Limit Cycles Sparked by Mutation in the Repeated Prisoner's Dilemma

TL;DR

This paper investigates how mutation-driven dynamics in a three-strategy repeated Prisoner's Dilemma can lead to stable oscillations, revealing complex bifurcation structures and robustness of cycles across mutation scenarios.

Contribution

It introduces a replicator-mutator model analyzing limit cycles in the repeated Prisoner's Dilemma with three strategies, highlighting bifurcation mechanisms and robustness of oscillations.

Findings

Limit cycles occur for unidirectional mutations between strategies.

Oscillations are created and destroyed by Hopf and homoclinic bifurcations.

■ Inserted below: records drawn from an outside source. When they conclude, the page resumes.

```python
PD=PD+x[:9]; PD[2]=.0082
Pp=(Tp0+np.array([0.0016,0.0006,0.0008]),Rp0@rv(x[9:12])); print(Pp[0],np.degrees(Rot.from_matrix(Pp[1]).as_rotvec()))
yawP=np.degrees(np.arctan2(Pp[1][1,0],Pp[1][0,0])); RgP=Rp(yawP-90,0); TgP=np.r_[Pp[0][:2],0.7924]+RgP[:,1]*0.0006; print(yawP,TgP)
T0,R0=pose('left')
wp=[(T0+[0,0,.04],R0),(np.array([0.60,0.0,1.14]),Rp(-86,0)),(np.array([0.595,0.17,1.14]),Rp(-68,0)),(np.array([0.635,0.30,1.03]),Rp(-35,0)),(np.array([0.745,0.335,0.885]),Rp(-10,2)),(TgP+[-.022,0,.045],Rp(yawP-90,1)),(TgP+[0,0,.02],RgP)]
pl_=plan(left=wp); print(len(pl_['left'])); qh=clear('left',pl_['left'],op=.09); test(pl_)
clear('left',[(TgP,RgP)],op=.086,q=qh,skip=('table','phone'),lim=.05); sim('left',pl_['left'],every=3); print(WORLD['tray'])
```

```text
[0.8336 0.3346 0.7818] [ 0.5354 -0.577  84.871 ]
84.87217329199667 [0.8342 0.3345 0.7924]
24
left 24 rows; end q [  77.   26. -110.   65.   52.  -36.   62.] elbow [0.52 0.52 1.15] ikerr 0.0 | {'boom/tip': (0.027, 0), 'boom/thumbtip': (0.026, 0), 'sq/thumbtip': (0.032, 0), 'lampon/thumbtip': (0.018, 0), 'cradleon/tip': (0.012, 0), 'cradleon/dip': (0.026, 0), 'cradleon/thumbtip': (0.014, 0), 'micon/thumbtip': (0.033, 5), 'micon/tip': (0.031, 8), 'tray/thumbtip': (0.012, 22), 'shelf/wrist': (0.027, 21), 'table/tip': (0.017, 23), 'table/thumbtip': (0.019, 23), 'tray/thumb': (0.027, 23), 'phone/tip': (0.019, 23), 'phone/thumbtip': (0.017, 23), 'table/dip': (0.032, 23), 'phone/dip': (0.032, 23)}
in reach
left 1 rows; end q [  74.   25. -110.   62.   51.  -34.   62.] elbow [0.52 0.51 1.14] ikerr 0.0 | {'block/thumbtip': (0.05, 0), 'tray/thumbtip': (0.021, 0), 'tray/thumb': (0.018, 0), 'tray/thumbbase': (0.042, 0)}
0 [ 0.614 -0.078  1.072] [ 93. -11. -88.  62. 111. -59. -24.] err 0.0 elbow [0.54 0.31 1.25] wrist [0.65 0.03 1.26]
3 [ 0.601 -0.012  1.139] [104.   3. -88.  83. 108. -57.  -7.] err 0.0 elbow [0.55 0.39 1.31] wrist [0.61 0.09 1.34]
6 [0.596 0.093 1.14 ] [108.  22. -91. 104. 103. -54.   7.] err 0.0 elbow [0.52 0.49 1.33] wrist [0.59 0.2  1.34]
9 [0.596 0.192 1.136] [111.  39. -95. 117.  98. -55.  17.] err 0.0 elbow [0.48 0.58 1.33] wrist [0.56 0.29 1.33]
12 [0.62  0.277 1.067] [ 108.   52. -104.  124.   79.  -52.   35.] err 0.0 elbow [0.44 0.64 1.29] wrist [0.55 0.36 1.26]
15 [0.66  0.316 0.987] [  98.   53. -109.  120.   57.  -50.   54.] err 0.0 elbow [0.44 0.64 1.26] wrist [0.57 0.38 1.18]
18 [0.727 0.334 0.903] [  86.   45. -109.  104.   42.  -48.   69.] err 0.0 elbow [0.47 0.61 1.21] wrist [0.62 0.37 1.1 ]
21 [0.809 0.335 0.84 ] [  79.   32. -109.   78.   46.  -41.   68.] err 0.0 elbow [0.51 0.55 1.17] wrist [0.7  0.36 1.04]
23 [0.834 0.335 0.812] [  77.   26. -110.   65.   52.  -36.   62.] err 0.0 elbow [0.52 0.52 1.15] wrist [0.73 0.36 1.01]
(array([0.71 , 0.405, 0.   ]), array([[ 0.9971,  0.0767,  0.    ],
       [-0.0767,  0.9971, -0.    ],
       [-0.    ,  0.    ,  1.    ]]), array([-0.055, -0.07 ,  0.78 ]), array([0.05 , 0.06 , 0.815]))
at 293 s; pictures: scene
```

Stable oscillations are robust and independent of mutation implementation details.

Abstract

We explore a replicator-mutator model of the repeated Prisoner's Dilemma involving three strategies: always cooperate (ALLC), always defect (ALLD), and tit-for-tat (TFT). The dynamics resulting from single unidirectional mutations are considered, with detailed results presented for the mutations TFT $\rightarrow$ ALLC and ALLD $\rightarrow$ ALLC. For certain combinations of parameters, given by the mutation rate $\mu$ and the complexity cost $c$ of playing tit-for-tat, we find that the population settles into limit cycle oscillations, with the relative abundance of ALLC, ALLD, and TFT cycling periodically. Surprisingly, these oscillations can occur for unidirectional mutations between any two strategies. In each case, the limit cycles are created and destroyed by supercritical Hopf and homoclinic bifurcations, organized by a Bogdanov-Takens bifurcation. Our results suggest that stable oscillations are a robust aspect of a world of ALLC, ALLD, and costly TFT; the existence of cycles does not depend on the details of assumptions of how mutation is implemented.